Little Earth Project also argues its beer is best enjoyed at the source, preferably by staying at the pub, in their holiday chalets or adjacent campsite. Dani says: “I always think if you go somewhere new, trying the local food and drink is something that makes the trip special, and you can’t get more local than on-site. If that beer was made with fruit and barley in the local hedgerows and fields it gives something even more special.
“We try to incorporate this ethos in our small food offering at the pub, as well. Really delicious local cheeses and charcuterie, and fruit and veg pickled in our own cider vinegar. It seems these days, people are really looking for experiences when they travel.”
This area of South Suffolk was also a hub for hop growing, with records showing there were hop plantations in many of its villages, peaking in the 1830s. Fruit trees and distinct varieties of apples grow well here too.

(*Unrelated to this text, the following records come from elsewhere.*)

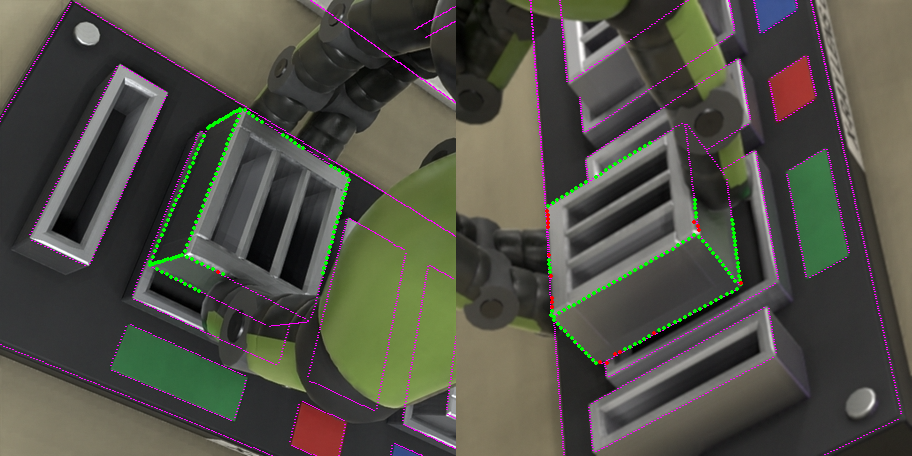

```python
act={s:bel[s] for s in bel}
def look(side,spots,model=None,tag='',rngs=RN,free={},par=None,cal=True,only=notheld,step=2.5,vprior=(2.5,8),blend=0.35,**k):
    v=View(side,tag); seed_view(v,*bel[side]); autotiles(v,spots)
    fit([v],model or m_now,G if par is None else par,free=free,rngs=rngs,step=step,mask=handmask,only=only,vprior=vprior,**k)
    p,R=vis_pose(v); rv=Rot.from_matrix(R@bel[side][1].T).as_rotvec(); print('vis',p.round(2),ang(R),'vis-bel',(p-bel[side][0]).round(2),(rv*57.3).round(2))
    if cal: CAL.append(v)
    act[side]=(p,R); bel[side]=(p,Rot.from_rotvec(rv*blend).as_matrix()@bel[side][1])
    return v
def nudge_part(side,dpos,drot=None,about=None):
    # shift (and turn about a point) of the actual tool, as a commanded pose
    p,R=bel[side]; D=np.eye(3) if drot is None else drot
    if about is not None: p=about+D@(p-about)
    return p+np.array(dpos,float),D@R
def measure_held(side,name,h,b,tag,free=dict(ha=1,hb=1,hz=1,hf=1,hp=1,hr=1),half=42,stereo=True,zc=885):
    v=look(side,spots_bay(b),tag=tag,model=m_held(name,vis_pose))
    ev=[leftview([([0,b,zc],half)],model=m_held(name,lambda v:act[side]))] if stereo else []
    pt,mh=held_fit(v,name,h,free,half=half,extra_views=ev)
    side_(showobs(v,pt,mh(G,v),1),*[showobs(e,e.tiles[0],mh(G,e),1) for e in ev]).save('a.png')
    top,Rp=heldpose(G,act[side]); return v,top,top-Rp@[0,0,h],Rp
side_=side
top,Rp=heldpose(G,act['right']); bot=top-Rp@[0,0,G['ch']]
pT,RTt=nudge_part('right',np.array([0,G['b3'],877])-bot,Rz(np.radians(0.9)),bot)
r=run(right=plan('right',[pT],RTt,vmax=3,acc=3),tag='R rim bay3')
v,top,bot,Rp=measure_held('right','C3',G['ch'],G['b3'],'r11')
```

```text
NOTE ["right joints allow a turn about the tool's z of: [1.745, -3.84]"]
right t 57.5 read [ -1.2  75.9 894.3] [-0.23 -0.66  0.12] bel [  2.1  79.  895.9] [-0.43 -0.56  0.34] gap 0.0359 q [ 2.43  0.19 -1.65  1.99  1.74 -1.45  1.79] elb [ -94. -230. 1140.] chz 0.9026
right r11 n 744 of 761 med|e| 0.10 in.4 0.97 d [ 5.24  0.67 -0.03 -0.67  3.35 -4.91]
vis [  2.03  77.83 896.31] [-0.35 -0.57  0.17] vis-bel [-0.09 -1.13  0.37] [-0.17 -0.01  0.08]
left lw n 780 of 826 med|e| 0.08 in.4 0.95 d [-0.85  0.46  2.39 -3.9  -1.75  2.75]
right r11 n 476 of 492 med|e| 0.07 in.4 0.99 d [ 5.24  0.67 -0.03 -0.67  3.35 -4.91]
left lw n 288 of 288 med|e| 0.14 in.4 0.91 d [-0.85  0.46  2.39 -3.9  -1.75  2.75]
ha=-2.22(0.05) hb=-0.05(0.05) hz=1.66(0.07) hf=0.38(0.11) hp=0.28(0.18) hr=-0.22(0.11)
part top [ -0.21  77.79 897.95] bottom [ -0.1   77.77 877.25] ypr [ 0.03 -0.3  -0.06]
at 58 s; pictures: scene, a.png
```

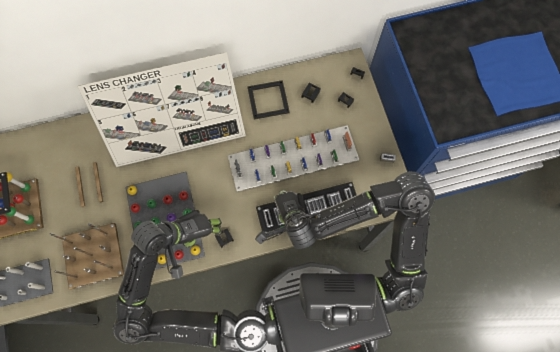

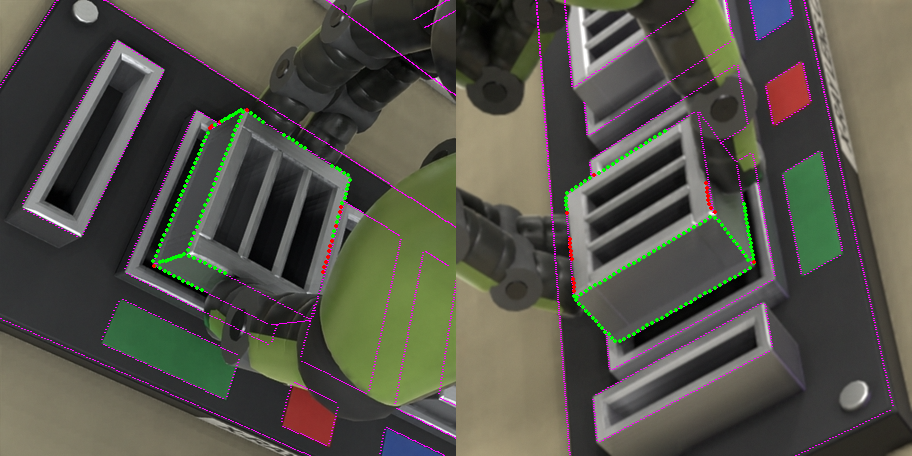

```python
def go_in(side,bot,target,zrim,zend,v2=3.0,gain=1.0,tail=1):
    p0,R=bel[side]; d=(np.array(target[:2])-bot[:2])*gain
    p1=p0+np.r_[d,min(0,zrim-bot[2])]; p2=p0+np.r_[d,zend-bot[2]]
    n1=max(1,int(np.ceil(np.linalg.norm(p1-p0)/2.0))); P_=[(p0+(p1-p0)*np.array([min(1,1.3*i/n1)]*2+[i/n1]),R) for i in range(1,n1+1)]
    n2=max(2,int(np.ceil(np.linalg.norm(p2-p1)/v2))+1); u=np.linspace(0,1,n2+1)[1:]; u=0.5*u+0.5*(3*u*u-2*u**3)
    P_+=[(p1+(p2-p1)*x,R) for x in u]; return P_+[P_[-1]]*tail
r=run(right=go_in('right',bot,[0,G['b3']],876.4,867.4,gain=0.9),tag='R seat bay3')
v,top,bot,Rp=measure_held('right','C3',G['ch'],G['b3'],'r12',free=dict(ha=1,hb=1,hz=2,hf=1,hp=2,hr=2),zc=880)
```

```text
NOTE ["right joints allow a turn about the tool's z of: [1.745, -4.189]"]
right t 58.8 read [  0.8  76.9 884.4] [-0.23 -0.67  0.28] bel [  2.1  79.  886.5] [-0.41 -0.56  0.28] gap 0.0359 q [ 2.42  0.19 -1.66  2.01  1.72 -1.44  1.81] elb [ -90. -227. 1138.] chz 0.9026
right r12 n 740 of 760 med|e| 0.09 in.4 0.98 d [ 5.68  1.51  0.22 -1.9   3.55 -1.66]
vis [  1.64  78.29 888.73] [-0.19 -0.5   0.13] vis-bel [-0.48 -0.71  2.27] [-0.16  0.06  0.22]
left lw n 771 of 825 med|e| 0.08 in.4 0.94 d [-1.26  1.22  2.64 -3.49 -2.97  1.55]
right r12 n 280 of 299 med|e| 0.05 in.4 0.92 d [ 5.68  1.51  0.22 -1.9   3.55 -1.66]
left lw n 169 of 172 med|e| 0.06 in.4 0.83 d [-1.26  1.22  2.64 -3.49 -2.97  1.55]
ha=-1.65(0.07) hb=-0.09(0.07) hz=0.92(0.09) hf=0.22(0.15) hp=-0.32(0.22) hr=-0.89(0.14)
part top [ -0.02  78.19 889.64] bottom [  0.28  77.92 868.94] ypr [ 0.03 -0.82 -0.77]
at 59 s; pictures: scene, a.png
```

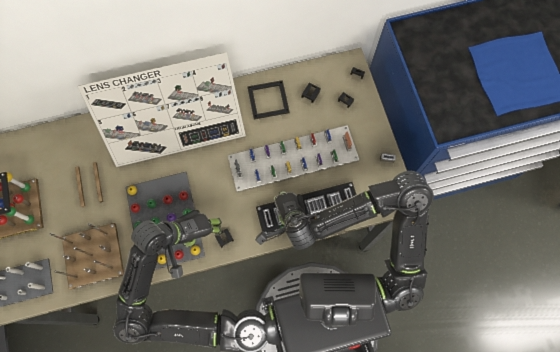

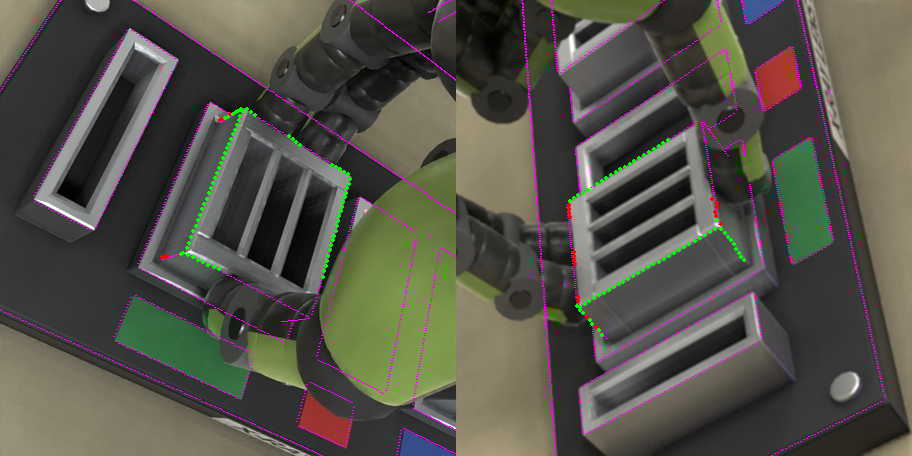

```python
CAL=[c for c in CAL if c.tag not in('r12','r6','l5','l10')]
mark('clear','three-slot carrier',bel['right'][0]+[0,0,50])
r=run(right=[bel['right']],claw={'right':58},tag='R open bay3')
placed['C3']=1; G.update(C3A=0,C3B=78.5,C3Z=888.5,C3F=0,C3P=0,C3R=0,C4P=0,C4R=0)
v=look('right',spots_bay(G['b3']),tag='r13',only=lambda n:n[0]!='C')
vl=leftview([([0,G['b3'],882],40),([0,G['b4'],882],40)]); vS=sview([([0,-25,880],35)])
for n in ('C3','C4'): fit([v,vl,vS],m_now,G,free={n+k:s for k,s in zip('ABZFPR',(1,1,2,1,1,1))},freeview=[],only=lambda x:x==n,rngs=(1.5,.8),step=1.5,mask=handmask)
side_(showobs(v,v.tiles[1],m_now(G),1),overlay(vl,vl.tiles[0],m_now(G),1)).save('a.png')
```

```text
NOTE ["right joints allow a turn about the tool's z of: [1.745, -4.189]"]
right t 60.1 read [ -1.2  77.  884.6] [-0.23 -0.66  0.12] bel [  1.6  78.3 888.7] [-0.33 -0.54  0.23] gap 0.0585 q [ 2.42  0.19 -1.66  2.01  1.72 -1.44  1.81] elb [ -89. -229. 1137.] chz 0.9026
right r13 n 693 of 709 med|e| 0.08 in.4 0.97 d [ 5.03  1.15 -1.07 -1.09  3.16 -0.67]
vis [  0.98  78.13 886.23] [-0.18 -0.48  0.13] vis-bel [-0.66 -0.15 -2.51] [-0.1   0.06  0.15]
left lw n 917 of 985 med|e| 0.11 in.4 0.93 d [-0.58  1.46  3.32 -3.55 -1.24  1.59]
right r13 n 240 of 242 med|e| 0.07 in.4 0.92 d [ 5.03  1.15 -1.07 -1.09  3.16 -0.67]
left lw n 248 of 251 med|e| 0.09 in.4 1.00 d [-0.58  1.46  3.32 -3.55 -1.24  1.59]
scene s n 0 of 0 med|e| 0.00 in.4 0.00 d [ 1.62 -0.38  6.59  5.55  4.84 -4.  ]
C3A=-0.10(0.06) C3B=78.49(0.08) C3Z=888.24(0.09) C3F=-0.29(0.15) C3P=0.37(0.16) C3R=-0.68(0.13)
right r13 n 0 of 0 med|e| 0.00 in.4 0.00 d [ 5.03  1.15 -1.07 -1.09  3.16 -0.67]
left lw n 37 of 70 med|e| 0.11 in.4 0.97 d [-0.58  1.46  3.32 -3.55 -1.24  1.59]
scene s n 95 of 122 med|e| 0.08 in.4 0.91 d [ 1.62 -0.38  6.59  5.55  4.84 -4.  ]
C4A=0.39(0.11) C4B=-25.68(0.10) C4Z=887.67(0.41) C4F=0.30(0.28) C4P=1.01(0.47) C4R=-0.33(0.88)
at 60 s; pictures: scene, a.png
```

Dani says: “Next year we hope to have some brewery open days and even a sour beer festival. It has been very important over this first summer. We are blessed with a lot of outdoor space, so we had a really good summer as people were weary of being inside. We hope that people go home happy, share our story and the experience they had and that the guests continue to come for the years to come.”
You can also stay the night and experience Black Isle Brewery at the source. David Gladwin, director, says: “I wake up to a deafening dawn chorus; this spring the song thrushes were heart-stoppingly beautiful, and there were a colony of rare hawfinches who came to stay. It’s beautiful, peaceful, surrounded by wildlife."
Rather than just maximising return on every last inch of space, at the expense of the environment, these successful rural businesses give their customers an opportunity to relax and recharge their batteries somewhere beautiful. All three breweries are looking at growing their escape offerings, but intend to do so slowly, organically and naturally. Fingers crossed the seeds sown from the pandemic – shopping small and supporting local and independent – continue to bloom in 2023 and beyond, so breweries like these can offer us the city escapes we need when weary and their passionate businesses thrive.